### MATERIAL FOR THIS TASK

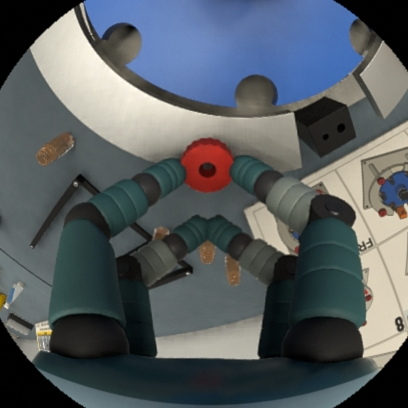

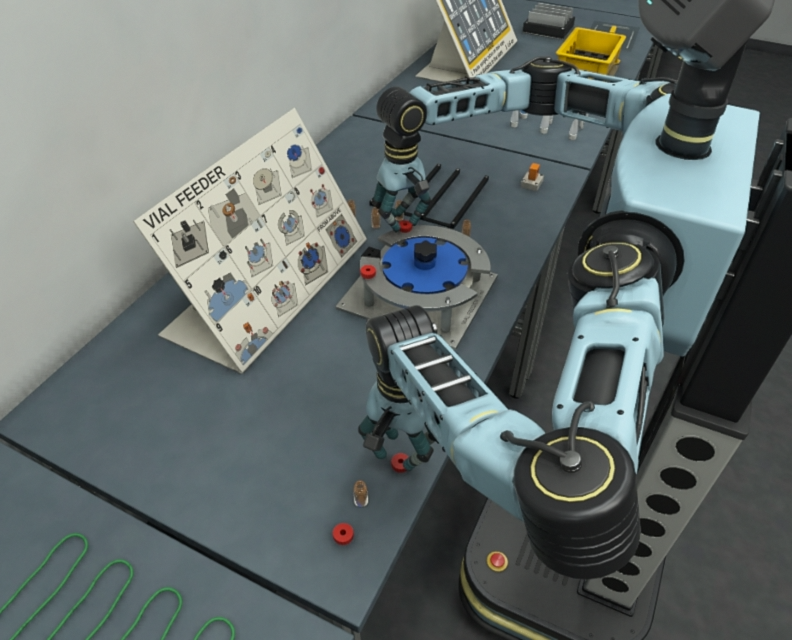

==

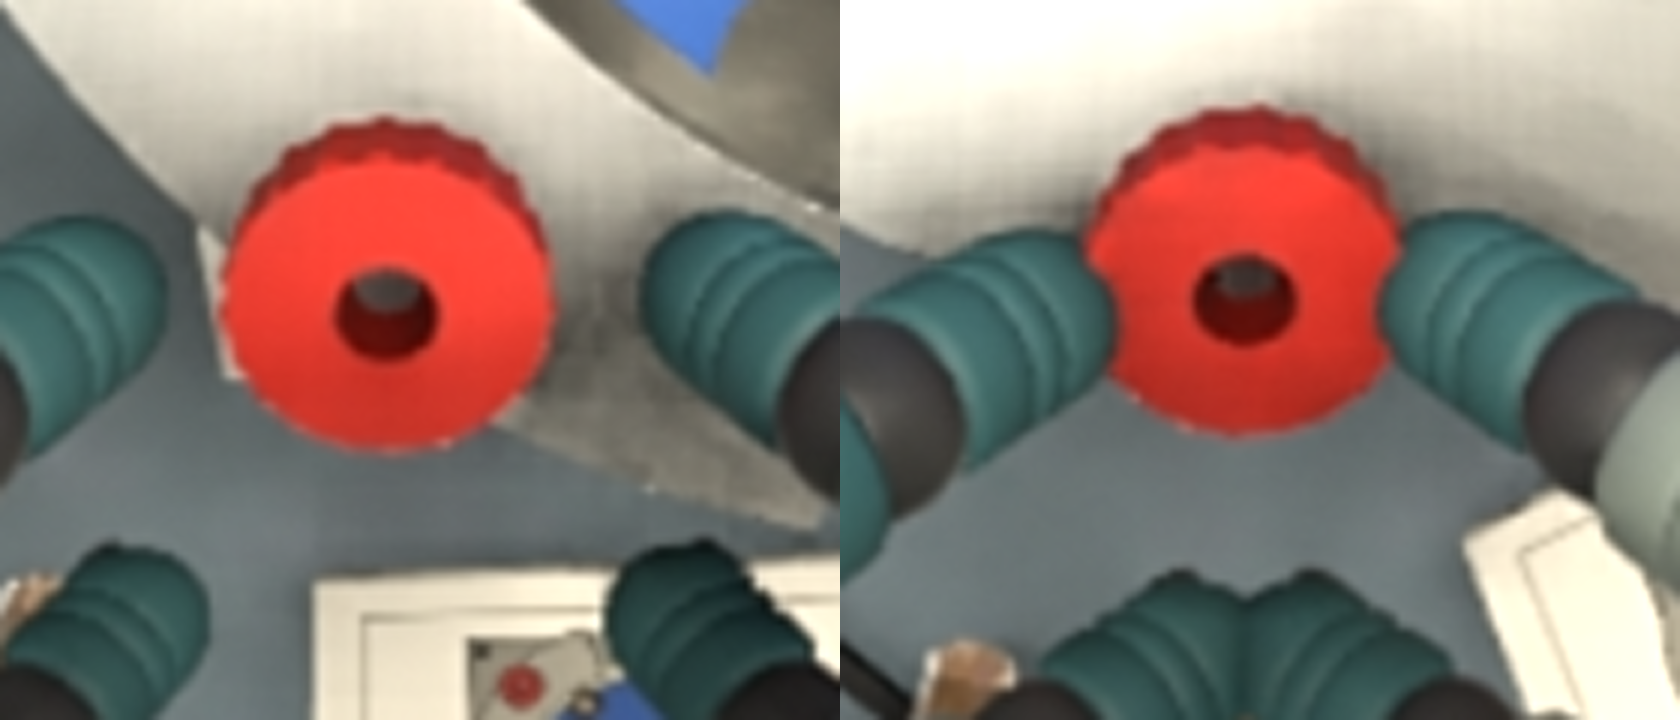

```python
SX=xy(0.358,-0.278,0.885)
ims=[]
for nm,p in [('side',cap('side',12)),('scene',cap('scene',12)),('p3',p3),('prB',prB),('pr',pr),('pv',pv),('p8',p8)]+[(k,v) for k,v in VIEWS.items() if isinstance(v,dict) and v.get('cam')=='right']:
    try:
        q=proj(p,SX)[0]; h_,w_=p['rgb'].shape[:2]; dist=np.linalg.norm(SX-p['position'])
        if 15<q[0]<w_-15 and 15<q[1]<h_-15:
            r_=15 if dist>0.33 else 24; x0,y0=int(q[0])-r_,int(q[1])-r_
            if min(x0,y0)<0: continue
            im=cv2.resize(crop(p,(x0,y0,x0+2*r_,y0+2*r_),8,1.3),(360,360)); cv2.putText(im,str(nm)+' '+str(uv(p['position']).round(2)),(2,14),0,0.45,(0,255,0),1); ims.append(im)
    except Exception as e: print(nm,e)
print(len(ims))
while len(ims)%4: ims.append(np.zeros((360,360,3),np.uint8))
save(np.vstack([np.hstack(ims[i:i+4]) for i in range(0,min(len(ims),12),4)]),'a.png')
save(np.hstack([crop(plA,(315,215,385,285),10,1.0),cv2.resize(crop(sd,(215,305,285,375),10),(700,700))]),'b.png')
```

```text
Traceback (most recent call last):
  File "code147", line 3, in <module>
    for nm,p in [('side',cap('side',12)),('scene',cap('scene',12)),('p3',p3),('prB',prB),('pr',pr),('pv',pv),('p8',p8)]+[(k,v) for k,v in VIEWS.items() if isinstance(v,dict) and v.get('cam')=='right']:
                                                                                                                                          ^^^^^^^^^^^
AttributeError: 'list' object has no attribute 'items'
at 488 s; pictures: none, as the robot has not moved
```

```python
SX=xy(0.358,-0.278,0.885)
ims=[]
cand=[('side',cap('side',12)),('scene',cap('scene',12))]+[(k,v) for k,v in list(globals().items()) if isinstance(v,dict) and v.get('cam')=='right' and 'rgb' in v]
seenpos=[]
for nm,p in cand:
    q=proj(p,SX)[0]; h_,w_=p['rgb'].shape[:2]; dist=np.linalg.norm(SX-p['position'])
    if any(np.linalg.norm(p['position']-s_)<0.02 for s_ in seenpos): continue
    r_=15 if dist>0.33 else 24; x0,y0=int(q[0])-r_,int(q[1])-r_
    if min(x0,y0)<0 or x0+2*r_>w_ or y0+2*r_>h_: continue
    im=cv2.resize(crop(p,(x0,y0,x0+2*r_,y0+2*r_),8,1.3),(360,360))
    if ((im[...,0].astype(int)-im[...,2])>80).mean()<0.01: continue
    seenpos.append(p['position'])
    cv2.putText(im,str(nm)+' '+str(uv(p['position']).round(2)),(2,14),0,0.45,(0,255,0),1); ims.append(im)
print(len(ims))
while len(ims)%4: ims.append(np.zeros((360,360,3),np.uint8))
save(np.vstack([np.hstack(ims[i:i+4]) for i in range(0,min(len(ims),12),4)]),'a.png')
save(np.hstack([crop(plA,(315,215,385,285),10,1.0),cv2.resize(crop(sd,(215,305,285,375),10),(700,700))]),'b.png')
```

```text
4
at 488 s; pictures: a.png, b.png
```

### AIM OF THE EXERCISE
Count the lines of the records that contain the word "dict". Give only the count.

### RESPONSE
3